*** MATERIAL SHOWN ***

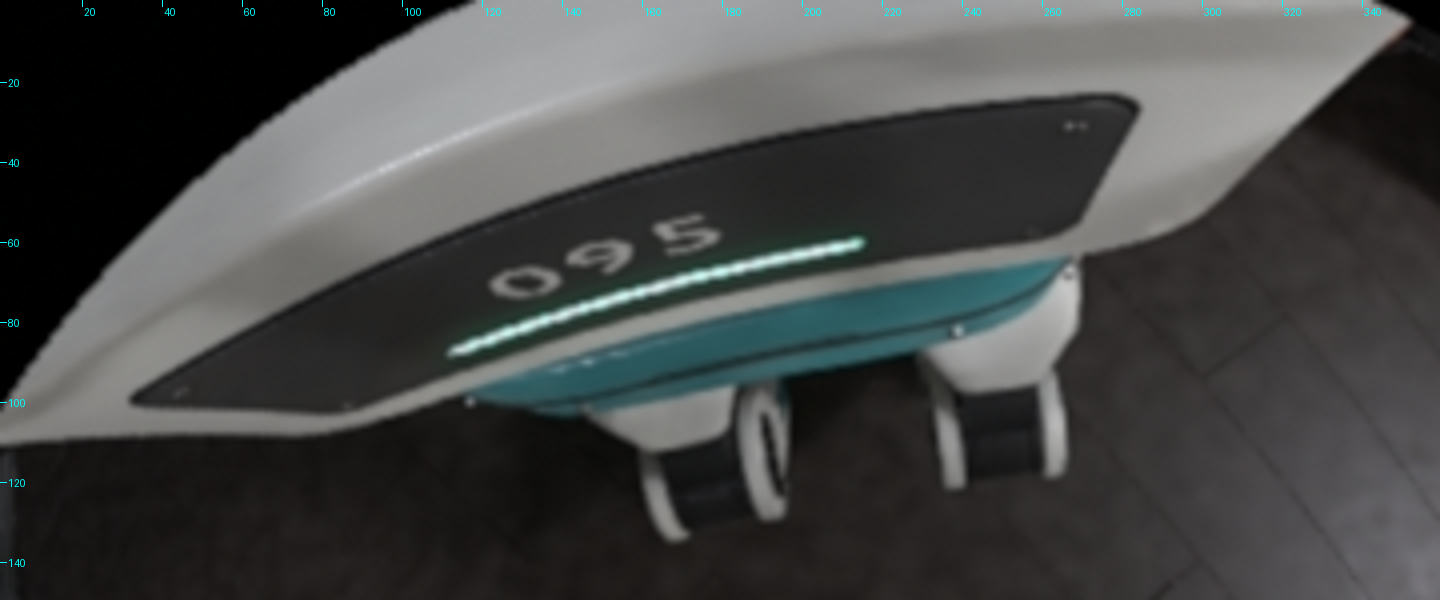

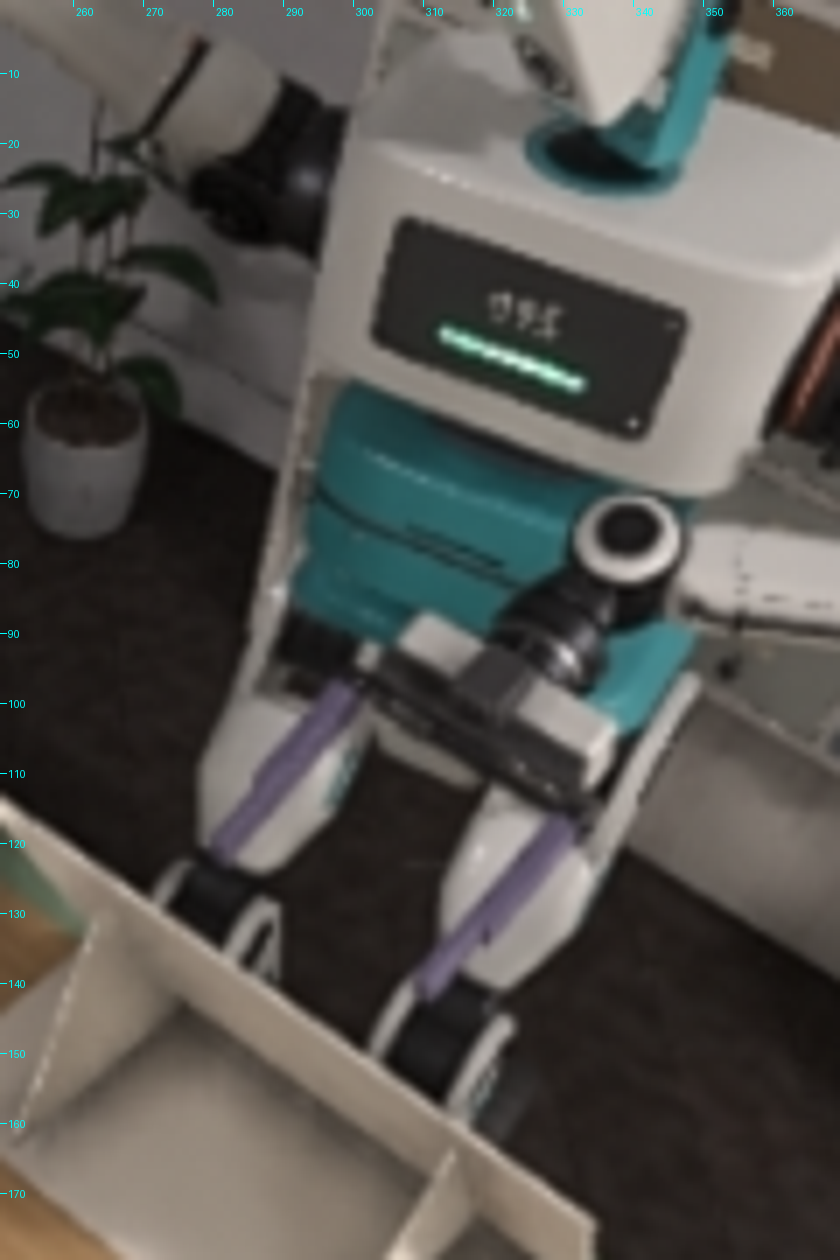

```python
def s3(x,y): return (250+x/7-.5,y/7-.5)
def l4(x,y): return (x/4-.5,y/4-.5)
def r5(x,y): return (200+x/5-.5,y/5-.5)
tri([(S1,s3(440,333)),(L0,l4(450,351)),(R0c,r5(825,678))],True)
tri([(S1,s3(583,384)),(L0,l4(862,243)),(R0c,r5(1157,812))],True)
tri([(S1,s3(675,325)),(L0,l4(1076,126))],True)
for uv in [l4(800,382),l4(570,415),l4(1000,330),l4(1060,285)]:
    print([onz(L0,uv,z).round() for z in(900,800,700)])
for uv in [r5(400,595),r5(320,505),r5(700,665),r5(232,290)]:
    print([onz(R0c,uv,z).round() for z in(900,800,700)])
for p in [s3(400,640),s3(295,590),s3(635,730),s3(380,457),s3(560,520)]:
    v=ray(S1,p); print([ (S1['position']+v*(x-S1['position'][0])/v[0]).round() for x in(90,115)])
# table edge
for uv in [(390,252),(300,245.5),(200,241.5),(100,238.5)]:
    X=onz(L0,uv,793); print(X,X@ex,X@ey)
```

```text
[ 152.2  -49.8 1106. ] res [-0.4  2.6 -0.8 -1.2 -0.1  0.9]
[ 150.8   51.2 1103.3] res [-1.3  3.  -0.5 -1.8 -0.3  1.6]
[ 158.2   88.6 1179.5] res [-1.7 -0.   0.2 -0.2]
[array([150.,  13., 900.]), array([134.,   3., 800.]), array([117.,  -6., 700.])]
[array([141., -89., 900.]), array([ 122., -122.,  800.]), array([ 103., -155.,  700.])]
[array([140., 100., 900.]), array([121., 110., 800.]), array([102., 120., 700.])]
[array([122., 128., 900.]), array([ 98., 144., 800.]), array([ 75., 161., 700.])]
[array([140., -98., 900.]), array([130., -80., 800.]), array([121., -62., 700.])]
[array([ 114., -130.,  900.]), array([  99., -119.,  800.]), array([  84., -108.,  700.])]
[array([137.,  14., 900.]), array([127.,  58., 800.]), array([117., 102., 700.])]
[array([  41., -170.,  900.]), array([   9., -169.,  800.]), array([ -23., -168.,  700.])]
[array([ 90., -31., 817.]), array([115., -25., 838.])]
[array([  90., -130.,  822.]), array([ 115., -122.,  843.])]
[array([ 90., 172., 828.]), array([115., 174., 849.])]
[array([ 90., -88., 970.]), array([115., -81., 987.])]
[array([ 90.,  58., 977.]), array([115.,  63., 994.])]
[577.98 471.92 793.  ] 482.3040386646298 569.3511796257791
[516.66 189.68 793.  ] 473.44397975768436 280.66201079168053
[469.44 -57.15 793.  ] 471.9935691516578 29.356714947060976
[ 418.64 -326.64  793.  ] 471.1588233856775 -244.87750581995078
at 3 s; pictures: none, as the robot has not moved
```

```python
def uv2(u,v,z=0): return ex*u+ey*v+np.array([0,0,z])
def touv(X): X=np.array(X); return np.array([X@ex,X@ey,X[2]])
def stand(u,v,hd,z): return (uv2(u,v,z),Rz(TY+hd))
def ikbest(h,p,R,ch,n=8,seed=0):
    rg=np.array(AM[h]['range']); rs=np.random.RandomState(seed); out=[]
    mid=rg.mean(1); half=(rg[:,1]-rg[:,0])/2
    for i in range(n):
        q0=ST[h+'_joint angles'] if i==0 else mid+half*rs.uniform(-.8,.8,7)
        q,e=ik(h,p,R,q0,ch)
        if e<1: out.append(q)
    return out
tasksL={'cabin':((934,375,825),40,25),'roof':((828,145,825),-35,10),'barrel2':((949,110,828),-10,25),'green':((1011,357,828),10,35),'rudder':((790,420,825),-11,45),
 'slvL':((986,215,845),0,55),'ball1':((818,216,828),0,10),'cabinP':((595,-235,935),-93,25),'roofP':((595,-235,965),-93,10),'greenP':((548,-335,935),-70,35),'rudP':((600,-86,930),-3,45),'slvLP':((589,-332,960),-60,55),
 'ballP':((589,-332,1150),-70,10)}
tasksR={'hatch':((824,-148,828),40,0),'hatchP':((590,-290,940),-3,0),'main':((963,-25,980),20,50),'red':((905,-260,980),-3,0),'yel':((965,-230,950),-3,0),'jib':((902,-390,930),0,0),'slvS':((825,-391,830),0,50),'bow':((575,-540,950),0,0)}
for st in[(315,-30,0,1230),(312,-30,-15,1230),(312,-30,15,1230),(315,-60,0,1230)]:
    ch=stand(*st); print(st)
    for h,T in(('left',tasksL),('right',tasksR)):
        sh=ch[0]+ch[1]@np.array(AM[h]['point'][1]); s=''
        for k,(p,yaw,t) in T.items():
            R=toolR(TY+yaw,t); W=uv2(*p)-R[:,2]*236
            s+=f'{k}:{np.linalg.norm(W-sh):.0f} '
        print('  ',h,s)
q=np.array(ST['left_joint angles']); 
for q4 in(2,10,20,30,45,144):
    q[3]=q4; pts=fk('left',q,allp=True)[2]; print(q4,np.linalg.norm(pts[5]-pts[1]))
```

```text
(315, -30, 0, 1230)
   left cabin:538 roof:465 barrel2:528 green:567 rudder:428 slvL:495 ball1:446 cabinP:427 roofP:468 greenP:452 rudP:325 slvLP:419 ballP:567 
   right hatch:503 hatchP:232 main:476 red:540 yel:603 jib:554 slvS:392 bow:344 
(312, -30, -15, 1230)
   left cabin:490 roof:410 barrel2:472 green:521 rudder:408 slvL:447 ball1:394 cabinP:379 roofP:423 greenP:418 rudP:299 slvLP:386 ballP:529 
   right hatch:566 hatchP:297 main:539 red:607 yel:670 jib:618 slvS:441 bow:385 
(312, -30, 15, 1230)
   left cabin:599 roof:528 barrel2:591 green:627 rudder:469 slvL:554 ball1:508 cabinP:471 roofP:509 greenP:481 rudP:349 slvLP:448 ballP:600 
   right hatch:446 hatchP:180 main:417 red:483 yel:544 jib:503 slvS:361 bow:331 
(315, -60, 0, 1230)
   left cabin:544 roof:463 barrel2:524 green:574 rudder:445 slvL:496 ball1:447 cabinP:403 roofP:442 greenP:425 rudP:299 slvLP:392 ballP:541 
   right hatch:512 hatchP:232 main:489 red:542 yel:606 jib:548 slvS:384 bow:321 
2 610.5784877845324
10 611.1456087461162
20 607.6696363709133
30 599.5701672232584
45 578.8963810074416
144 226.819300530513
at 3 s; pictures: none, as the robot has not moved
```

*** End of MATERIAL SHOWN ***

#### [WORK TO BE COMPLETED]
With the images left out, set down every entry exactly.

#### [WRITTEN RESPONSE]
```python
def s3(x,y): return (250+x/7-.5,y/7-.5)
def l4(x,y): return (x/4-.5,y/4-.5)
def r5(x,y): return (200+x/5-.5,y/5-.5)
tri([(S1,s3(440,333)),(L0,l4(450,351)),(R0c,r5(825,678))],True)
tri([(S1,s3(583,384)),(L0,l4(862,243)),(R0c,r5(1157,812))],True)
tri([(S1,s3(675,325)),(L0,l4(1076,126))],True)
for uv in [l4(800,382),l4(570,415),l4(1000,330),l4(1060,285)]:
    print([onz(L0,uv,z).round() for z in(900,800,700)])
for uv in [r5(400,595),r5(320,505),r5(700,665),r5(232,290)]:
    print([onz(R0c,uv,z).round() for z in(900,800,700)])
for p in [s3(400,640),s3(295,590),s3(635,730),s3(380,457),s3(560,520)]:
    v=ray(S1,p); print([ (S1['position']+v*(x-S1['position'][0])/v[0]).round() for x in(90,115)])
# table edge
for uv in [(390,252),(300,245.5),(200,241.5),(100,238.5)]:
    X=onz(L0,uv,793); print(X,X@ex,X@ey)
```

```text
[ 152.2  -49.8 1106. ] res [-0.4  2.6 -0.8 -1.2 -0.1  0.9]
[ 150.8   51.2 1103.3] res [-1.3  3.  -0.5 -1.8 -0.3  1.6]
[ 158.2   88.6 1179.5] res [-1.7 -0.   0.2 -0.2]
[array([150.,  13., 900.]), array([134.,   3., 800.]), array([117.,  -6., 700.])]
[array([141., -89., 900.]), array([ 122., -122.,  800.]), array([ 103., -155.,  700.])]
[array([140., 100., 900.]), array([121., 110., 800.]), array([102., 120., 700.])]
[array([122., 128., 900.]), array([ 98., 144., 800.]), array([ 75., 161., 700.])]
[array([140., -98., 900.]), array([130., -80., 800.]), array([121., -62., 700.])]
[array([ 114., -130.,  900.]), array([  99., -119.,  800.]), array([  84., -108.,  700.])]
[array([137.,  14., 900.]), array([127.,  58., 800.]), array([117., 102., 700.])]
[array([  41., -170.,  900.]), array([   9., -169.,  800.]), array([ -23., -168.,  700.])]
[array([ 90., -31., 817.]), array([115., -25., 838.])]
[array([  90., -130.,  822.]), array([ 115., -122.,  843.])]
[array([ 90., 172., 828.]), array([115., 174., 849.])]
[array([ 90., -88., 970.]), array([115., -81., 987.])]
[array([ 90.,  58., 977.]), array([115.,  63., 994.])]
[577.98 471.92 793.  ] 482.3040386646298 569.3511796257791
[516.66 189.68 793.  ] 473.44397975768436 280.66201079168053
[469.44 -57.15 793.  ] 471.9935691516578 29.356714947060976
[ 418.64 -326.64  793.  ] 471.1588233856775 -244.87750581995078
at 3 s; pictures: none, as the robot has not moved
```

```python
def uv2(u,v,z=0): return ex*u+ey*v+np.array([0,0,z])
def touv(X): X=np.array(X); return np.array([X@ex,X@ey,X[2]])
def stand(u,v,hd,z): return (uv2(u,v,z),Rz(TY+hd))
def ikbest(h,p,R,ch,n=8,seed=0):
    rg=np.array(AM[h]['range']); rs=np.random.RandomState(seed); out=[]
    mid=rg.mean(1); half=(rg[:,1]-rg[:,0])/2
    for i in range(n):
        q0=ST[h+'_joint angles'] if i==0 else mid+half*rs.uniform(-.8,.8,7)
        q,e=ik(h,p,R,q0,ch)
        if e<1: out.append(q)
    return out
tasksL={'cabin':((934,375,825),40,25),'roof':((828,145,825),-35,10),'barrel2':((949,110,828),-10,25),'green':((1011,357,828),10,35),'rudder':((790,420,825),-11,45),
 'slvL':((986,215,845),0,55),'ball1':((818,216,828),0,10),'cabinP':((595,-235,935),-93,25),'roofP':((595,-235,965),-93,10),'greenP':((548,-335,935),-70,35),'rudP':((600,-86,930),-3,45),'slvLP':((589,-332,960),-60,55),
 'ballP':((589,-332,1150),-70,10)}
tasksR={'hatch':((824,-148,828),40,0),'hatchP':((590,-290,940),-3,0),'main':((963,-25,980),20,50),'red':((905,-260,980),-3,0),'yel':((965,-230,950),-3,0),'jib':((902,-390,930),0,0),'slvS':((825,-391,830),0,50),'bow':((575,-540,950),0,0)}
for st in[(315,-30,0,1230),(312,-30,-15,1230),(312,-30,15,1230),(315,-60,0,1230)]:
    ch=stand(*st); print(st)
    for h,T in(('left',tasksL),('right',tasksR)):
        sh=ch[0]+ch[1]@np.array(AM[h]['point'][1]); s=''
        for k,(p,yaw,t) in T.items():
            R=toolR(TY+yaw,t); W=uv2(*p)-R[:,2]*236
            s+=f'{k}:{np.linalg.norm(W-sh):.0f} '
        print('  ',h,s)
q=np.array(ST['left_joint angles']); 
for q4 in(2,10,20,30,45,144):
    q[3]=q4; pts=fk('left',q,allp=True)[2]; print(q4,np.linalg.norm(pts[5]-pts[1]))
```

```text
(315, -30, 0, 1230)
   left cabin:538 roof:465 barrel2:528 green:567 rudder:428 slvL:495 ball1:446 cabinP:427 roofP:468 greenP:452 rudP:325 slvLP:419 ballP:567 
   right hatch:503 hatchP:232 main:476 red:540 yel:603 jib:554 slvS:392 bow:344 
(312, -30, -15, 1230)
   left cabin:490 roof:410 barrel2:472 green:521 rudder:408 slvL:447 ball1:394 cabinP:379 roofP:423 greenP:418 rudP:299 slvLP:386 ballP:529 
   right hatch:566 hatchP:297 main:539 red:607 yel:670 jib:618 slvS:441 bow:385 
(312, -30, 15, 1230)
   left cabin:599 roof:528 barrel2:591 green:627 rudder:469 slvL:554 ball1:508 cabinP:471 roofP:509 greenP:481 rudP:349 slvLP:448 ballP:600 
   right hatch:446 hatchP:180 main:417 red:483 yel:544 jib:503 slvS:361 bow:331 
(315, -60, 0, 1230)
   left cabin:544 roof:463 barrel2:524 green:574 rudder:445 slvL:496 ball1:447 cabinP:403 roofP:442 greenP:425 rudP:299 slvLP:392 ballP:541 
   right hatch:512 hatchP:232 main:489 red:542 yel:606 jib:548 slvS:384 bow:321 
2 610.5784877845324
10 611.1456087461162
20 607.6696363709133
30 599.5701672232584
45 578.8963810074416
144 226.819300530513
at 3 s; pictures: none, as the robot has not moved
```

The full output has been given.